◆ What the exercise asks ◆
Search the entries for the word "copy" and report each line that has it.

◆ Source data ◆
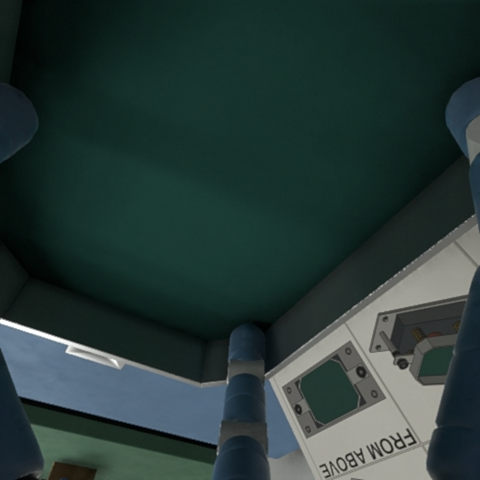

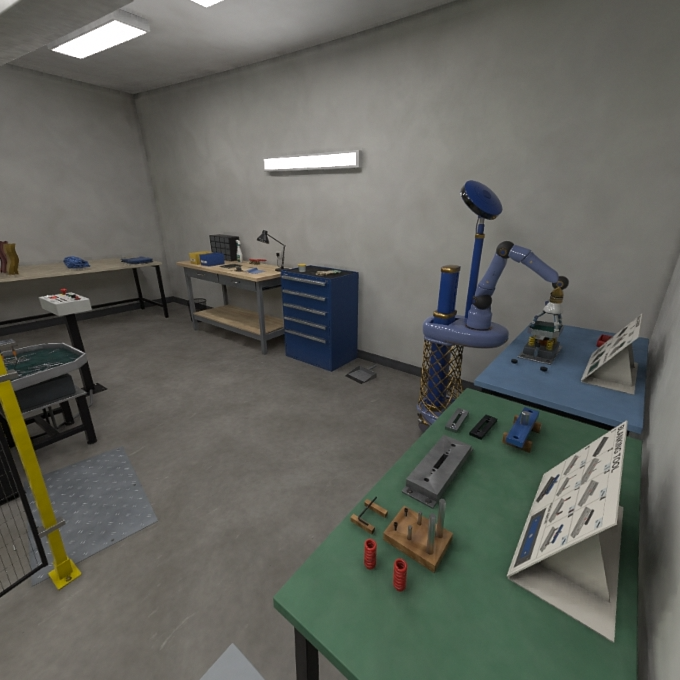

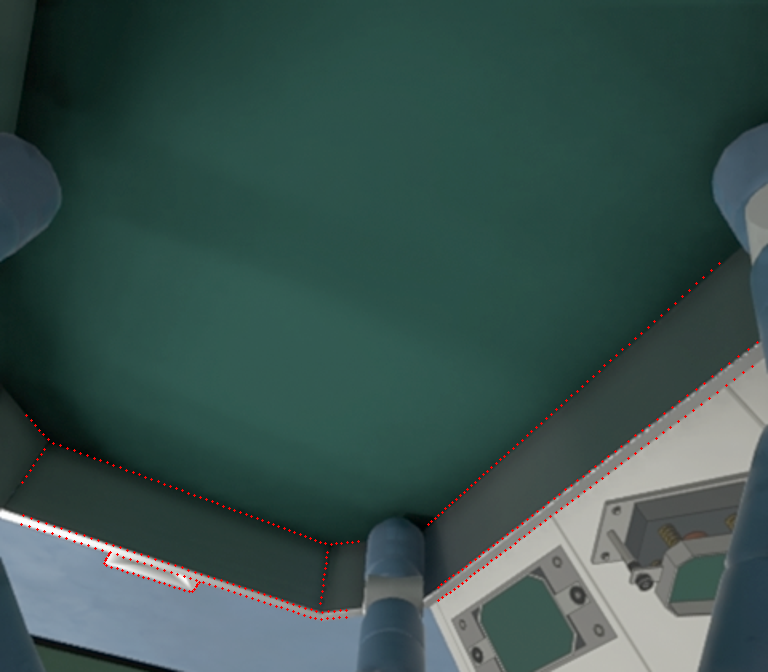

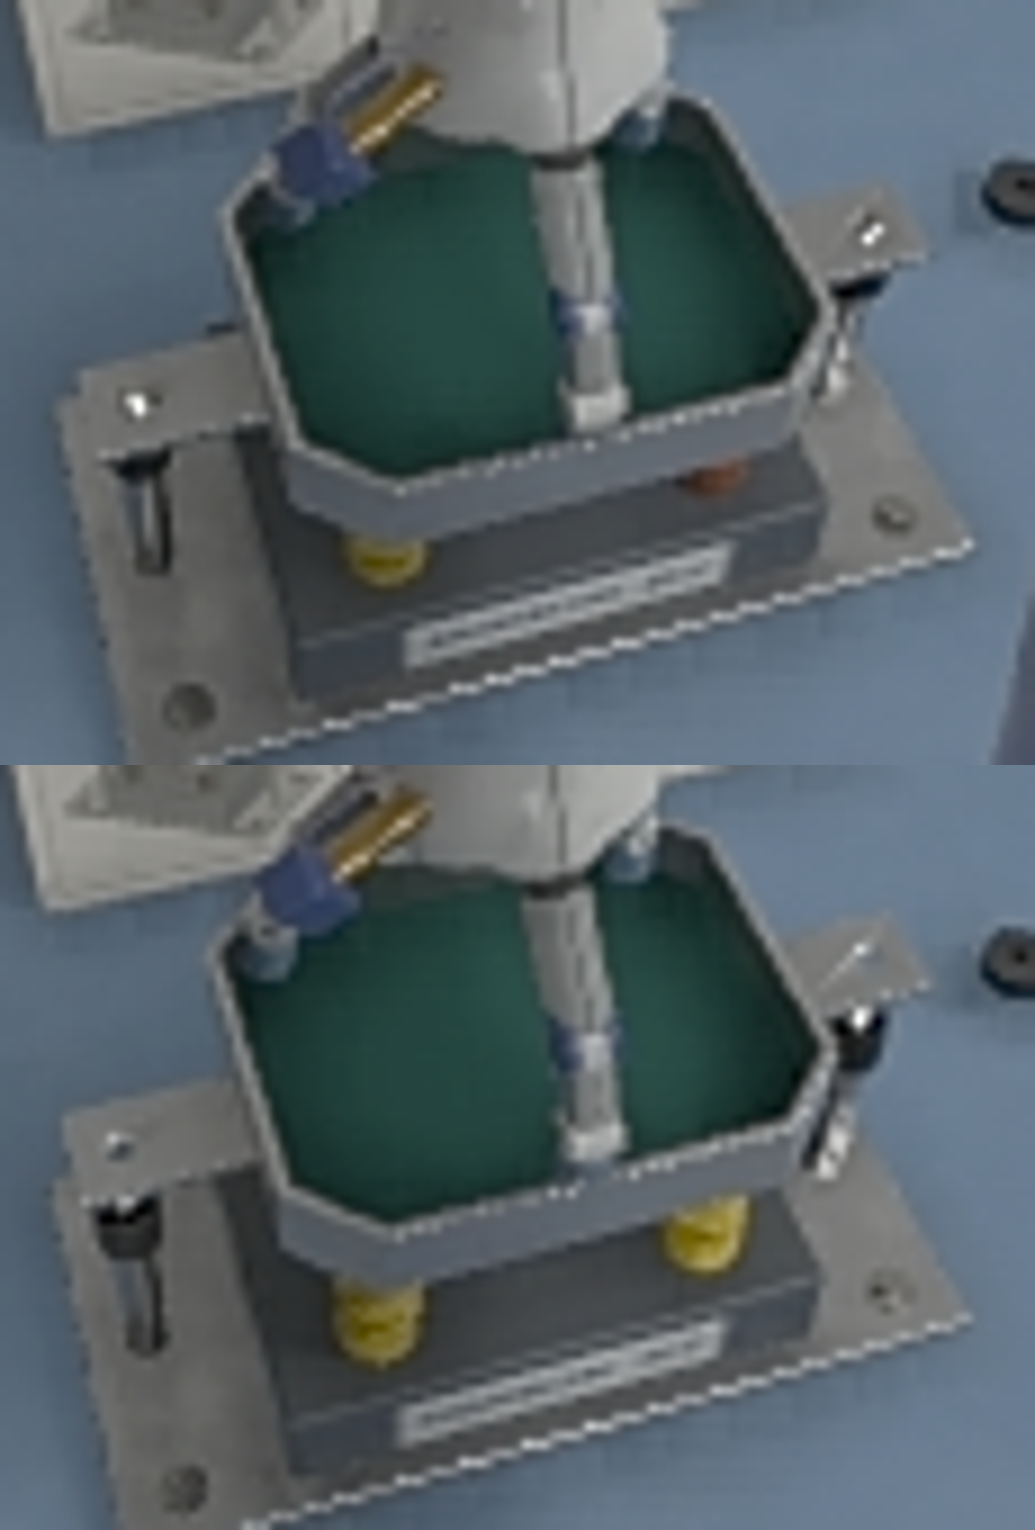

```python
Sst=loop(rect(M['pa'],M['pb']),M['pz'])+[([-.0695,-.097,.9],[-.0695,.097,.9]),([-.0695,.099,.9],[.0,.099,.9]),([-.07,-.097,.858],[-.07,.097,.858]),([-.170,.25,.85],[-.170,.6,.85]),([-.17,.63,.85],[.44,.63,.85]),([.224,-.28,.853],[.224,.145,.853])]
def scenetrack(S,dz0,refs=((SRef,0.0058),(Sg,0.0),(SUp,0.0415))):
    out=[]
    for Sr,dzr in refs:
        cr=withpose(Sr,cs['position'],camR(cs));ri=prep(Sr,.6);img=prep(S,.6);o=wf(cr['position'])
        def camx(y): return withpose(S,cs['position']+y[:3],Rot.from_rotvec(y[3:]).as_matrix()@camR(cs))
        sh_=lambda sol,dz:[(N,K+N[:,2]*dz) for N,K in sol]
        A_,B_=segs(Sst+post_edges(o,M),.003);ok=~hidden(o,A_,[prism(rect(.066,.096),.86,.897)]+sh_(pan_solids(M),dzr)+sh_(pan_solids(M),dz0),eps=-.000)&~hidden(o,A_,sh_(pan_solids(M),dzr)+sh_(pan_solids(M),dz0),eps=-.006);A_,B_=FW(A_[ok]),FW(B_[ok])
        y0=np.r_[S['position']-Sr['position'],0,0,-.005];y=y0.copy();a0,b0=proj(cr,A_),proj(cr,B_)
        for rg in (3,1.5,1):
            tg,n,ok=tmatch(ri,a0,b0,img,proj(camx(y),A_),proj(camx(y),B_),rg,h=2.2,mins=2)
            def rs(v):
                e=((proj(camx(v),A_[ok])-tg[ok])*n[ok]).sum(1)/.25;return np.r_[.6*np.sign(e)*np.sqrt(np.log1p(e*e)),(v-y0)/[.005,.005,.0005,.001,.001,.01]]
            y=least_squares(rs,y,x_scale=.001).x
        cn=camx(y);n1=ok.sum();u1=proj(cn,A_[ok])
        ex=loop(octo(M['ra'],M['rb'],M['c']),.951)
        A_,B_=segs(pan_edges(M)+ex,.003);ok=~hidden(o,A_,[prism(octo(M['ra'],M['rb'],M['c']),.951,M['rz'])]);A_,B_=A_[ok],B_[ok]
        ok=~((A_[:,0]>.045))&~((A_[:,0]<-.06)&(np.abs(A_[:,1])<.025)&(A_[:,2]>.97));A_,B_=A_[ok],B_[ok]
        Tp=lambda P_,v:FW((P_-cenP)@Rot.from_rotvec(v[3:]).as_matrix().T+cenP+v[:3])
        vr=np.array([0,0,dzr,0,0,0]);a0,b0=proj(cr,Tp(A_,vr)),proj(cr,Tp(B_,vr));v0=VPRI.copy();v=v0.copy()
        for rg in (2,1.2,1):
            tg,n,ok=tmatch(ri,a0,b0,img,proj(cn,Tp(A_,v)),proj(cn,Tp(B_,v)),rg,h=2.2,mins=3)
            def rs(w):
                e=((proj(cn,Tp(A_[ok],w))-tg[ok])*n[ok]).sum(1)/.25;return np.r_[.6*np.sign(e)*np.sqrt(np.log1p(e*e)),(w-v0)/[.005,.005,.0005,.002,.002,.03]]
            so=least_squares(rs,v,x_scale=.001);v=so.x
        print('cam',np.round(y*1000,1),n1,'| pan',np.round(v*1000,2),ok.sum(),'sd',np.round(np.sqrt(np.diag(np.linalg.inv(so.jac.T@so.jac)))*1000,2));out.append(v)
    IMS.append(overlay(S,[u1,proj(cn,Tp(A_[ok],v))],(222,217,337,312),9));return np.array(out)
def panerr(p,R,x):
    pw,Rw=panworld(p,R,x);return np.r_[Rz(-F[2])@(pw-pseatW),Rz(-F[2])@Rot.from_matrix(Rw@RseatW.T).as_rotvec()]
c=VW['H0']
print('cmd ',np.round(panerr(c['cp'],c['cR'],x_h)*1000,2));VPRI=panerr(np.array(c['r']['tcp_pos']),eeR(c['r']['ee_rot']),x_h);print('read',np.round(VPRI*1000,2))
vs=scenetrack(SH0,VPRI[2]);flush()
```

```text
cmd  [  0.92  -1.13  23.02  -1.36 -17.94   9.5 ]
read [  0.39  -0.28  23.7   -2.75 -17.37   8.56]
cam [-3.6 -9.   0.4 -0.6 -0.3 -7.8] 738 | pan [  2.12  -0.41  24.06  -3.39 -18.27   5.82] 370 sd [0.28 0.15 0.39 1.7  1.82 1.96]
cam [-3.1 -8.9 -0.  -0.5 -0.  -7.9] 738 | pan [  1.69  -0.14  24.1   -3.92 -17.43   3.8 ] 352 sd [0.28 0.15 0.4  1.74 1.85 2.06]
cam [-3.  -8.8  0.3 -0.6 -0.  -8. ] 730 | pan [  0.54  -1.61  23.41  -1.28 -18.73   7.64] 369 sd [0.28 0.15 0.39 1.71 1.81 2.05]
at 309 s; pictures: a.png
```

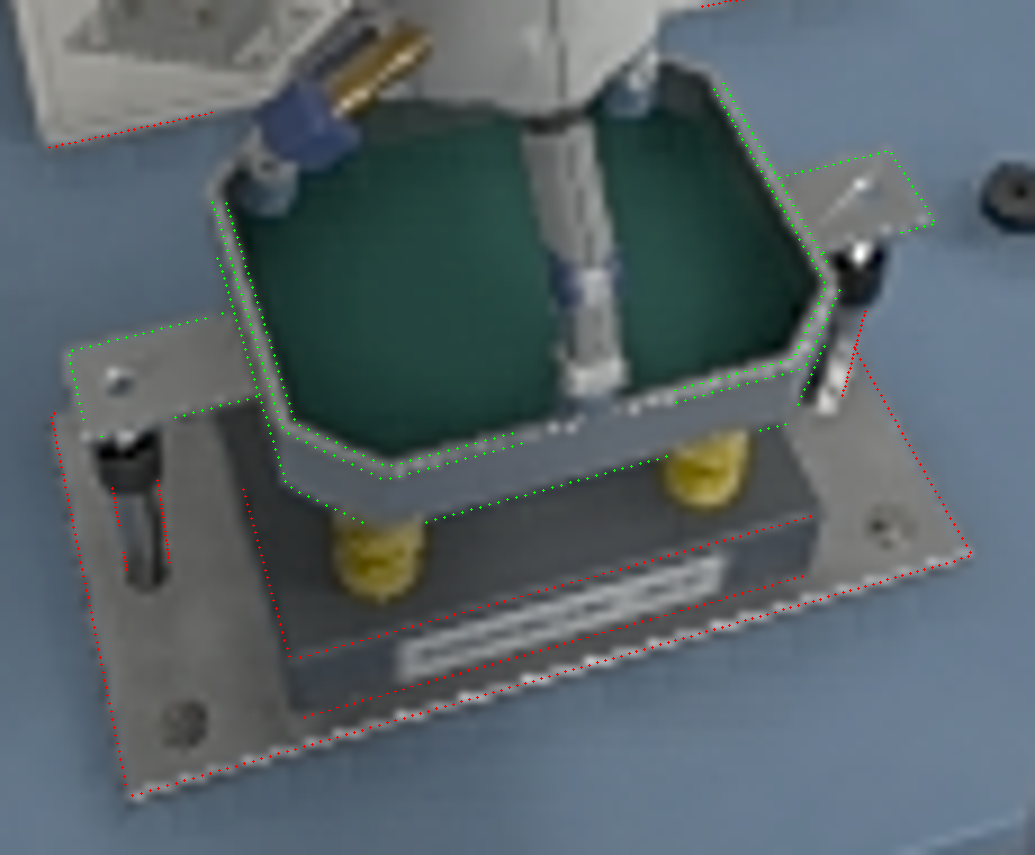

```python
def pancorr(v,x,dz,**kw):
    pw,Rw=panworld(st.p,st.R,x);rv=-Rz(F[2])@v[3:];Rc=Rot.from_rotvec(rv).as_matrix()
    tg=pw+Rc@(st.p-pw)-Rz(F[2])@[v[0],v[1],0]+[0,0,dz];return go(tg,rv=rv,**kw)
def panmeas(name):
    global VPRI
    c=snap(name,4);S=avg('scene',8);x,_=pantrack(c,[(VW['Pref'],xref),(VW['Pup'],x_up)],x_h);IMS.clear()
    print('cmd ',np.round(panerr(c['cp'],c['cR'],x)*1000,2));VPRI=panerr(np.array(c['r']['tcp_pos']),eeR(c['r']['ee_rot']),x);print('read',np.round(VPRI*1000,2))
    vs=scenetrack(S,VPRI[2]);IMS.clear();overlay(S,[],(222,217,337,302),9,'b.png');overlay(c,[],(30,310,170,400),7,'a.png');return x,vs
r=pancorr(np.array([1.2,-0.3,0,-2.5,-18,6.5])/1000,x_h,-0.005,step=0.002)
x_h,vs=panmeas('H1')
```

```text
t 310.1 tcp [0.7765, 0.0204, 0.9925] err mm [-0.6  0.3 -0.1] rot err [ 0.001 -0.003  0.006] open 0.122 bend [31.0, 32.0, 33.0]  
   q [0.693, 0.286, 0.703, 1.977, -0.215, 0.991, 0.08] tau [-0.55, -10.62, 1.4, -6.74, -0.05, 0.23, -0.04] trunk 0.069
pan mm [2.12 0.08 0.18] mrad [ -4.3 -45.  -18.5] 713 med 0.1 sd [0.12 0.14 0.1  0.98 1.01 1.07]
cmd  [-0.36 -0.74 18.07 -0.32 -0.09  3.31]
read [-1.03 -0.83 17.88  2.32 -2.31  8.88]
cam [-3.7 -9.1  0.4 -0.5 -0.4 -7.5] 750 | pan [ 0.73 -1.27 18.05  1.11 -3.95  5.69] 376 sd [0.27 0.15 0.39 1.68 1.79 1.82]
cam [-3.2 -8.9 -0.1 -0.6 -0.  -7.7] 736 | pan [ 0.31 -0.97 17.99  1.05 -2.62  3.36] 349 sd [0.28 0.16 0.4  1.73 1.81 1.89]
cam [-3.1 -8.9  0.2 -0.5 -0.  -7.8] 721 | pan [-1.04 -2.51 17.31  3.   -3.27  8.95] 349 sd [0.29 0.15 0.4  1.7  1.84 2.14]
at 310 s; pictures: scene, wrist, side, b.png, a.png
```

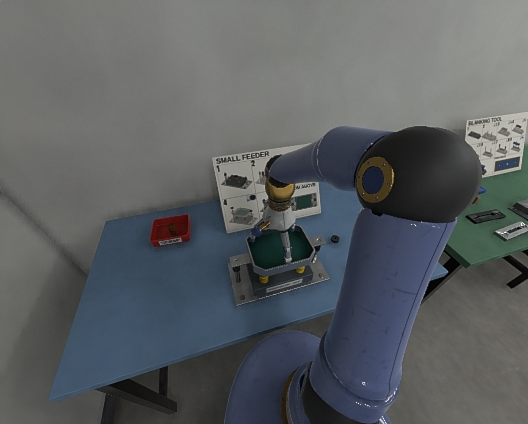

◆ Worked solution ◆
        y0=np.r_[S['position']-Sr['position'],0,0,-.005];y=y0.copy();a0,b0=proj(cr,A_),proj(cr,B_)
        vr=np.array([0,0,dzr,0,0,0]);a0,b0=proj(cr,Tp(A_,vr)),proj(cr,Tp(B_,vr));v0=VPRI.copy();v=v0.copy()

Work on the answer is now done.